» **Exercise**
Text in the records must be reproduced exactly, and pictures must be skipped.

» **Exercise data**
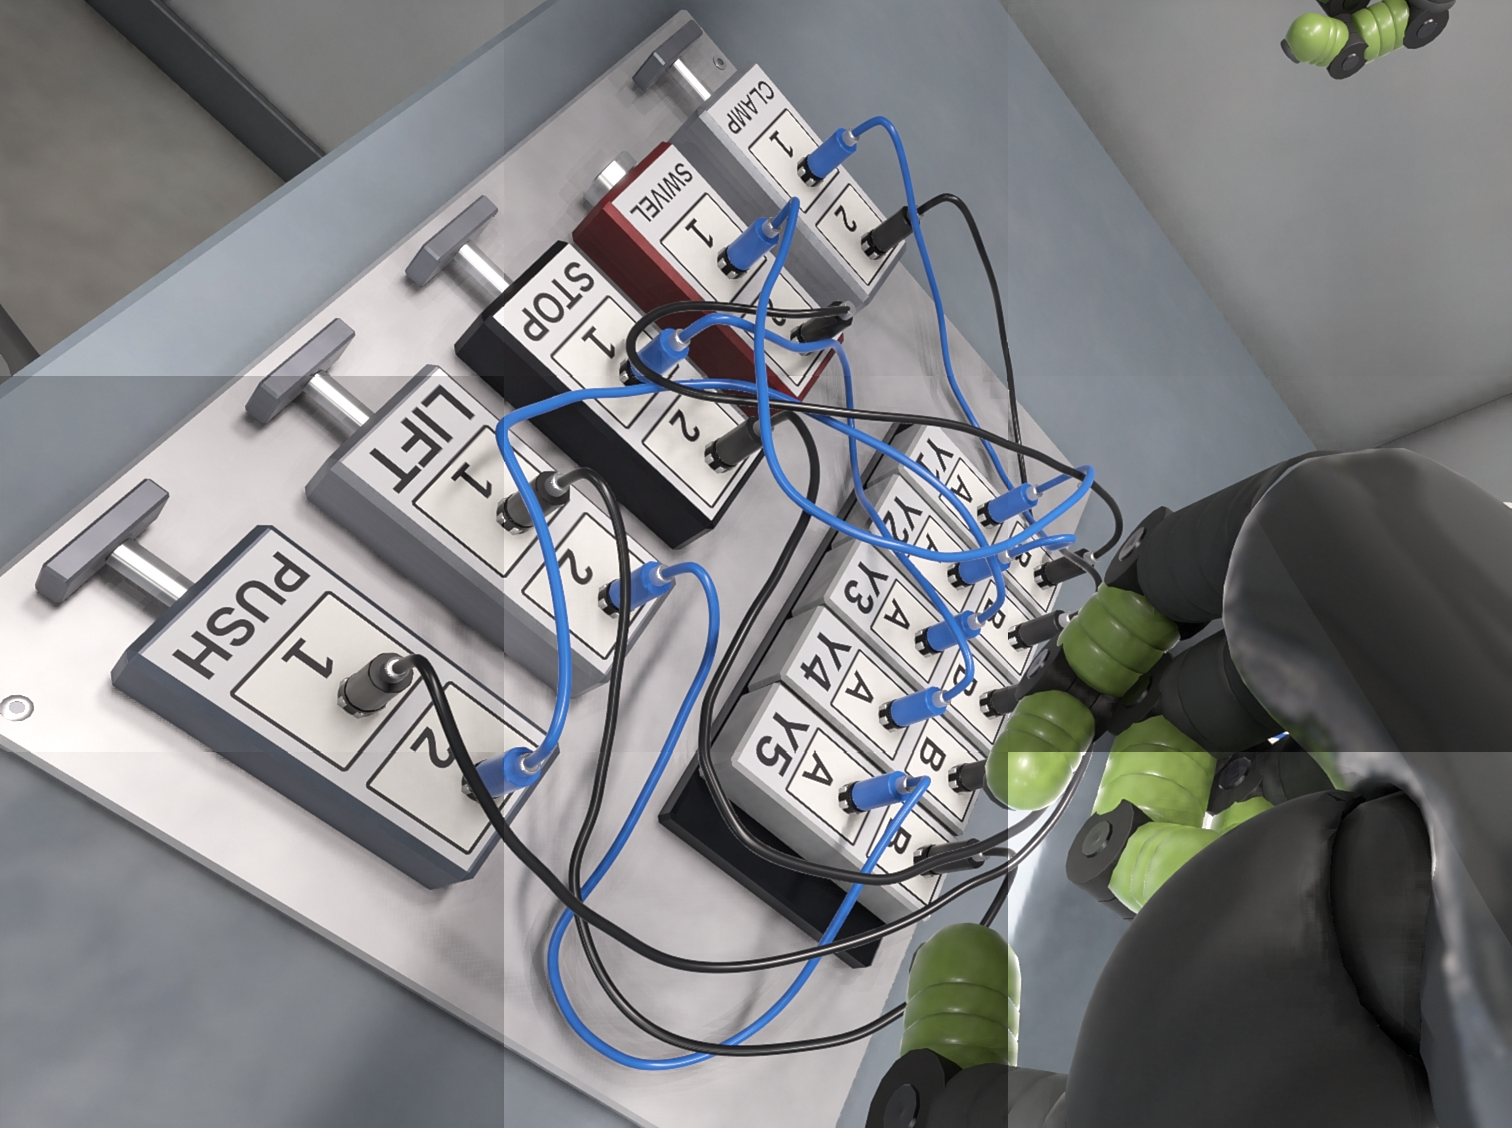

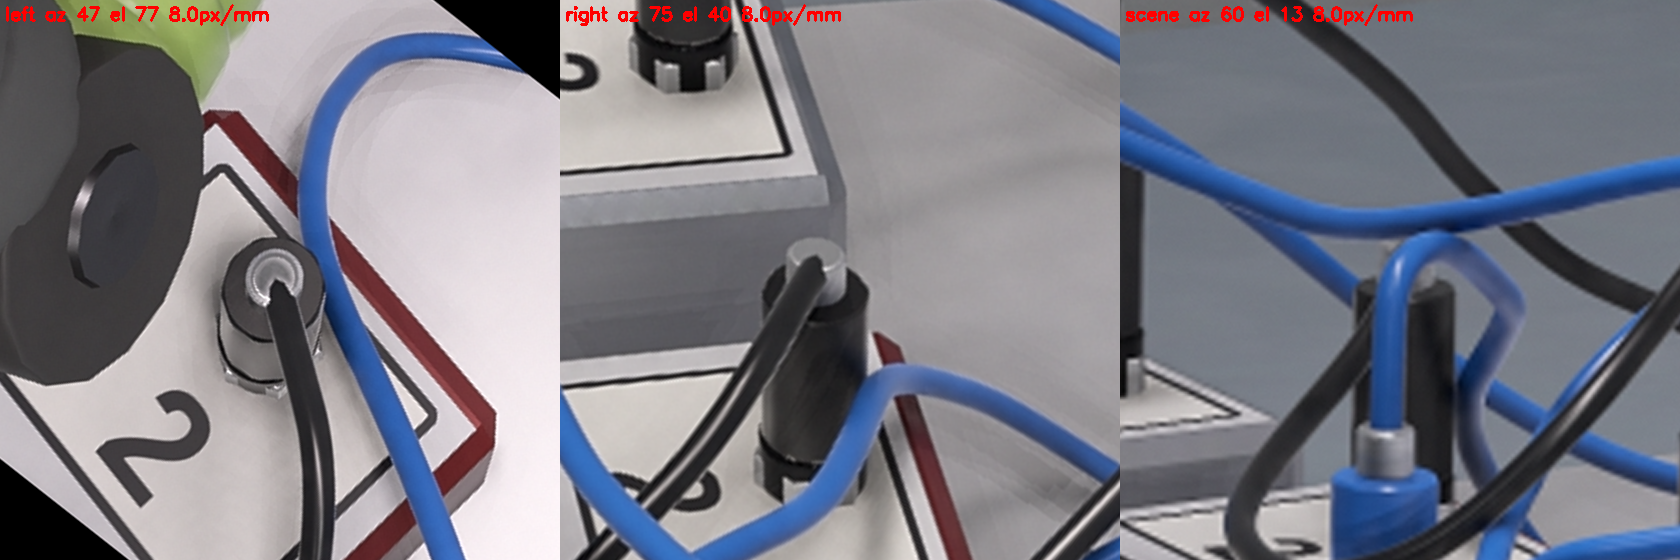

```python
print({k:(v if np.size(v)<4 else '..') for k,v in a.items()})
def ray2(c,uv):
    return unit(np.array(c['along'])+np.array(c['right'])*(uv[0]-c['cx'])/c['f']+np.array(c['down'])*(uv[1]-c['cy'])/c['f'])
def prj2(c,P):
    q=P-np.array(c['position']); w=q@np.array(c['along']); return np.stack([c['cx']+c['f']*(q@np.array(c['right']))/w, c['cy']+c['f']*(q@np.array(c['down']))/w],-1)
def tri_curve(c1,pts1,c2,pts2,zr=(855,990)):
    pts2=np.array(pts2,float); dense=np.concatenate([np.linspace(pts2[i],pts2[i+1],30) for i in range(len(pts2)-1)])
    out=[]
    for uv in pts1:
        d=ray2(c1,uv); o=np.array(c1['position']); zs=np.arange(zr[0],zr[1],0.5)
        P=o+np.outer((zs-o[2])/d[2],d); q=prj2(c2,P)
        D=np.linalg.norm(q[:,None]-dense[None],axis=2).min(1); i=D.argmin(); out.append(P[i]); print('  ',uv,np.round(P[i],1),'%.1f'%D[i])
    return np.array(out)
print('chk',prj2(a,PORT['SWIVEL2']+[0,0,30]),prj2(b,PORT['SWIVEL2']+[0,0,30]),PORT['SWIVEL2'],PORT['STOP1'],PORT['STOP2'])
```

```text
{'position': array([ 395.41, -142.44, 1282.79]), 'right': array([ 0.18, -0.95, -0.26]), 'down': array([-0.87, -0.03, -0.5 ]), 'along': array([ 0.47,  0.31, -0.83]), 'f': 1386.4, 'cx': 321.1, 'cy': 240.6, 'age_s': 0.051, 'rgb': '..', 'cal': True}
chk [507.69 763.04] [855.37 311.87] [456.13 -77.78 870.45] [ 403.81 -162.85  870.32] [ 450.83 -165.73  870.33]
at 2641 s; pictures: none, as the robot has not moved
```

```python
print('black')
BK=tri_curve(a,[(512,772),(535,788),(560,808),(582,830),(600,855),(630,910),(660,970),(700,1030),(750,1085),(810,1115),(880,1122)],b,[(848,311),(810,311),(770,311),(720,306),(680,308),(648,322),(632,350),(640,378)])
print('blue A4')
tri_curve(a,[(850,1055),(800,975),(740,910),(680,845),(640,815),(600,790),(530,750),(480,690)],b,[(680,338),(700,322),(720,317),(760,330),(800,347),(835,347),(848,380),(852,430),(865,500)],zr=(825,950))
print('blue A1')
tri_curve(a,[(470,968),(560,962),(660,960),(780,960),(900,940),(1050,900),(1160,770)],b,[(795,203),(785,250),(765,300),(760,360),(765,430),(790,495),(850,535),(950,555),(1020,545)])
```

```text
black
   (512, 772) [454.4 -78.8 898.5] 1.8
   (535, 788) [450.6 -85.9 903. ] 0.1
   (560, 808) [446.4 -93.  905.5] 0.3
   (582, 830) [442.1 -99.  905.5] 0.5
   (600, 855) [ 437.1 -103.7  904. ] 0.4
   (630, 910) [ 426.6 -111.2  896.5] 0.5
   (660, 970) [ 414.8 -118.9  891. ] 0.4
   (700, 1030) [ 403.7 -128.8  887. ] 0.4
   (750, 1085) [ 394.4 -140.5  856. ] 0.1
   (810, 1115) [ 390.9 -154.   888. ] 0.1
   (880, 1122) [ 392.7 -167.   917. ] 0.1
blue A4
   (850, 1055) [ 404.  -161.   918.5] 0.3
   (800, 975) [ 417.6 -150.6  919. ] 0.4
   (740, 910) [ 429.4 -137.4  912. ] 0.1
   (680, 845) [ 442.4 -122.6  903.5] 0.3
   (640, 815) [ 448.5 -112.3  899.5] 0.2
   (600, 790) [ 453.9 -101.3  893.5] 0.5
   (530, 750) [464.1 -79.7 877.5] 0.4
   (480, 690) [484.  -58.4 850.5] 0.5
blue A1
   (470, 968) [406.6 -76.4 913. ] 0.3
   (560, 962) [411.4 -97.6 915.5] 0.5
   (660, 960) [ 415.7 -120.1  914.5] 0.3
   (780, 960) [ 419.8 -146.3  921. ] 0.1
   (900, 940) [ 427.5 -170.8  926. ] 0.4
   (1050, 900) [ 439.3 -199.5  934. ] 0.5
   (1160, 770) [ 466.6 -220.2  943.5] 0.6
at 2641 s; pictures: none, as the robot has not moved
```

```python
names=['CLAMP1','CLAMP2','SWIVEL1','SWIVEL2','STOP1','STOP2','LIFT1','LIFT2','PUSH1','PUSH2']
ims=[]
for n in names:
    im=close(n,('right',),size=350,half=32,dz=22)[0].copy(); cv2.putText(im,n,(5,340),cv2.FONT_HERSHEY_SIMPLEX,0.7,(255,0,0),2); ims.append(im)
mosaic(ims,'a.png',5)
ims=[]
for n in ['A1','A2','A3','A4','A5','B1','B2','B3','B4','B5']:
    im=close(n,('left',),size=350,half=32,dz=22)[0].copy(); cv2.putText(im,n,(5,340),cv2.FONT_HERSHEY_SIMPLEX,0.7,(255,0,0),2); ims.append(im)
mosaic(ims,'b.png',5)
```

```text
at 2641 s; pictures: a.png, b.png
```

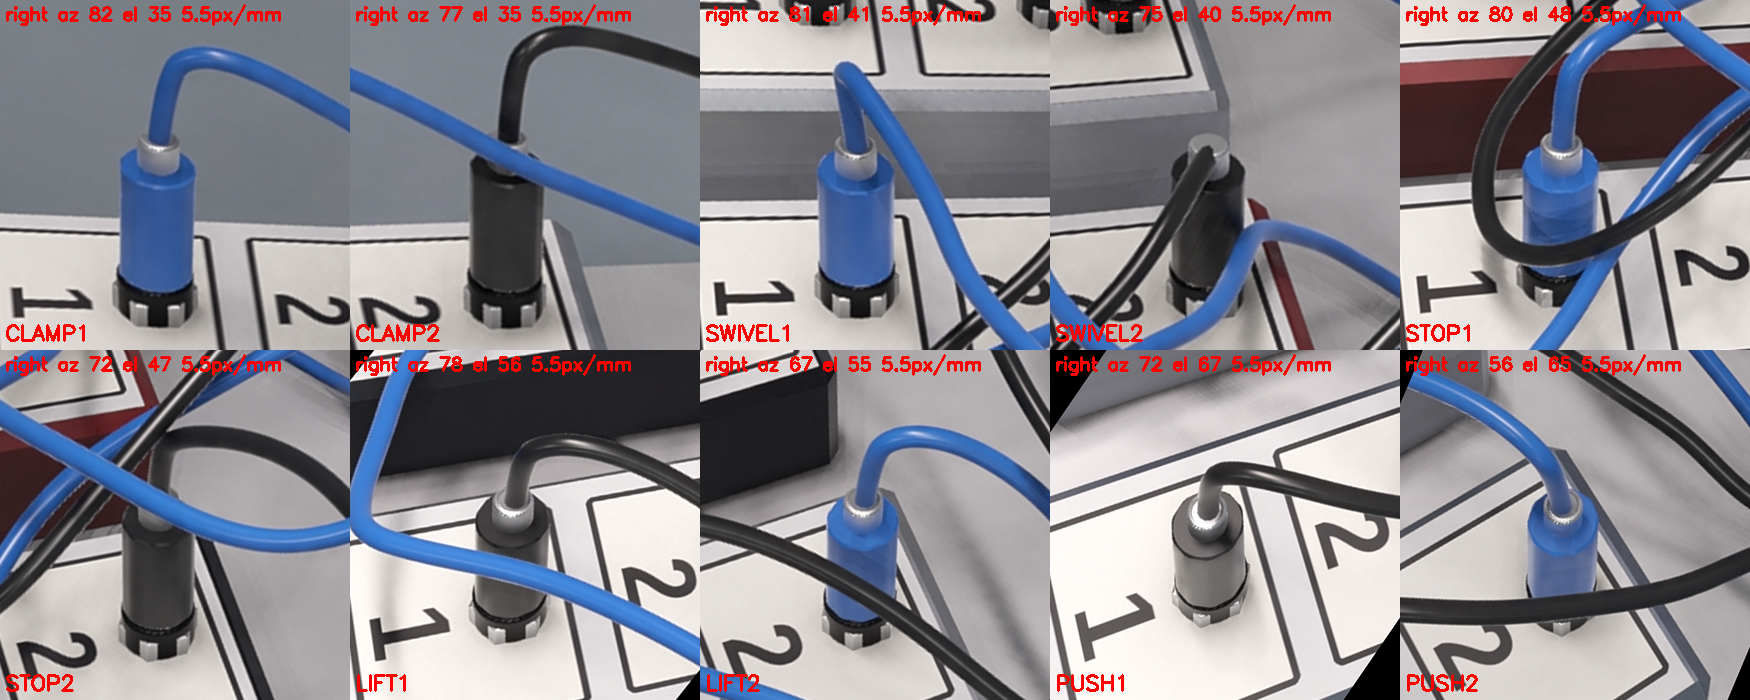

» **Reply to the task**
```python
print({k:(v if np.size(v)<4 else '..') for k,v in a.items()})
def ray2(c,uv):
    return unit(np.array(c['along'])+np.array(c['right'])*(uv[0]-c['cx'])/c['f']+np.array(c['down'])*(uv[1]-c['cy'])/c['f'])
def prj2(c,P):
    q=P-np.array(c['position']); w=q@np.array(c['along']); return np.stack([c['cx']+c['f']*(q@np.array(c['right']))/w, c['cy']+c['f']*(q@np.array(c['down']))/w],-1)
def tri_curve(c1,pts1,c2,pts2,zr=(855,990)):
    pts2=np.array(pts2,float); dense=np.concatenate([np.linspace(pts2[i],pts2[i+1],30) for i in range(len(pts2)-1)])
    out=[]
    for uv in pts1:
        d=ray2(c1,uv); o=np.array(c1['position']); zs=np.arange(zr[0],zr[1],0.5)
        P=o+np.outer((zs-o[2])/d[2],d); q=prj2(c2,P)
        D=np.linalg.norm(q[:,None]-dense[None],axis=2).min(1); i=D.argmin(); out.append(P[i]); print('  ',uv,np.round(P[i],1),'%.1f'%D[i])
    return np.array(out)
print('chk',prj2(a,PORT['SWIVEL2']+[0,0,30]),prj2(b,PORT['SWIVEL2']+[0,0,30]),PORT['SWIVEL2'],PORT['STOP1'],PORT['STOP2'])
```

```text
{'position': array([ 395.41, -142.44, 1282.79]), 'right': array([ 0.18, -0.95, -0.26]), 'down': array([-0.87, -0.03, -0.5 ]), 'along': array([ 0.47,  0.31, -0.83]), 'f': 1386.4, 'cx': 321.1, 'cy': 240.6, 'age_s': 0.051, 'rgb': '..', 'cal': True}
chk [507.69 763.04] [855.37 311.87] [456.13 -77.78 870.45] [ 403.81 -162.85  870.32] [ 450.83 -165.73  870.33]
at 2641 s; pictures: none, as the robot has not moved
```

```python
print('black')
BK=tri_curve(a,[(512,772),(535,788),(560,808),(582,830),(600,855),(630,910),(660,970),(700,1030),(750,1085),(810,1115),(880,1122)],b,[(848,311),(810,311),(770,311),(720,306),(680,308),(648,322),(632,350),(640,378)])
print('blue A4')
tri_curve(a,[(850,1055),(800,975),(740,910),(680,845),(640,815),(600,790),(530,750),(480,690)],b,[(680,338),(700,322),(720,317),(760,330),(800,347),(835,347),(848,380),(852,430),(865,500)],zr=(825,950))
print('blue A1')
tri_curve(a,[(470,968),(560,962),(660,960),(780,960),(900,940),(1050,900),(1160,770)],b,[(795,203),(785,250),(765,300),(760,360),(765,430),(790,495),(850,535),(950,555),(1020,545)])
```

```text
black
   (512, 772) [454.4 -78.8 898.5] 1.8
   (535, 788) [450.6 -85.9 903. ] 0.1
   (560, 808) [446.4 -93.  905.5] 0.3
   (582, 830) [442.1 -99.  905.5] 0.5
   (600, 855) [ 437.1 -103.7  904. ] 0.4
   (630, 910) [ 426.6 -111.2  896.5] 0.5
   (660, 970) [ 414.8 -118.9  891. ] 0.4
   (700, 1030) [ 403.7 -128.8  887. ] 0.4
   (750, 1085) [ 394.4 -140.5  856. ] 0.1
   (810, 1115) [ 390.9 -154.   888. ] 0.1
   (880, 1122) [ 392.7 -167.   917. ] 0.1
blue A4
   (850, 1055) [ 404.  -161.   918.5] 0.3
   (800, 975) [ 417.6 -150.6  919. ] 0.4
   (740, 910) [ 429.4 -137.4  912. ] 0.1
   (680, 845) [ 442.4 -122.6  903.5] 0.3
   (640, 815) [ 448.5 -112.3  899.5] 0.2
   (600, 790) [ 453.9 -101.3  893.5] 0.5
   (530, 750) [464.1 -79.7 877.5] 0.4
   (480, 690) [484.  -58.4 850.5] 0.5
blue A1
   (470, 968) [406.6 -76.4 913. ] 0.3
   (560, 962) [411.4 -97.6 915.5] 0.5
   (660, 960) [ 415.7 -120.1  914.5] 0.3
   (780, 960) [ 419.8 -146.3  921. ] 0.1
   (900, 940) [ 427.5 -170.8  926. ] 0.4
   (1050, 900) [ 439.3 -199.5  934. ] 0.5
   (1160, 770) [ 466.6 -220.2  943.5] 0.6
at 2641 s; pictures: none, as the robot has not moved
```

```python
names=['CLAMP1','CLAMP2','SWIVEL1','SWIVEL2','STOP1','STOP2','LIFT1','LIFT2','PUSH1','PUSH2']
ims=[]
for n in names:
    im=close(n,('right',),size=350,half=32,dz=22)[0].copy(); cv2.putText(im,n,(5,340),cv2.FONT_HERSHEY_SIMPLEX,0.7,(255,0,0),2); ims.append(im)
mosaic(ims,'a.png',5)
ims=[]
for n in ['A1','A2','A3','A4','A5','B1','B2','B3','B4','B5']:
    im=close(n,('left',),size=350,half=32,dz=22)[0].copy(); cv2.putText(im,n,(5,340),cv2.FONT_HERSHEY_SIMPLEX,0.7,(255,0,0),2); ims.append(im)
mosaic(ims,'b.png',5)
```

```text
at 2641 s; pictures: a.png, b.png
```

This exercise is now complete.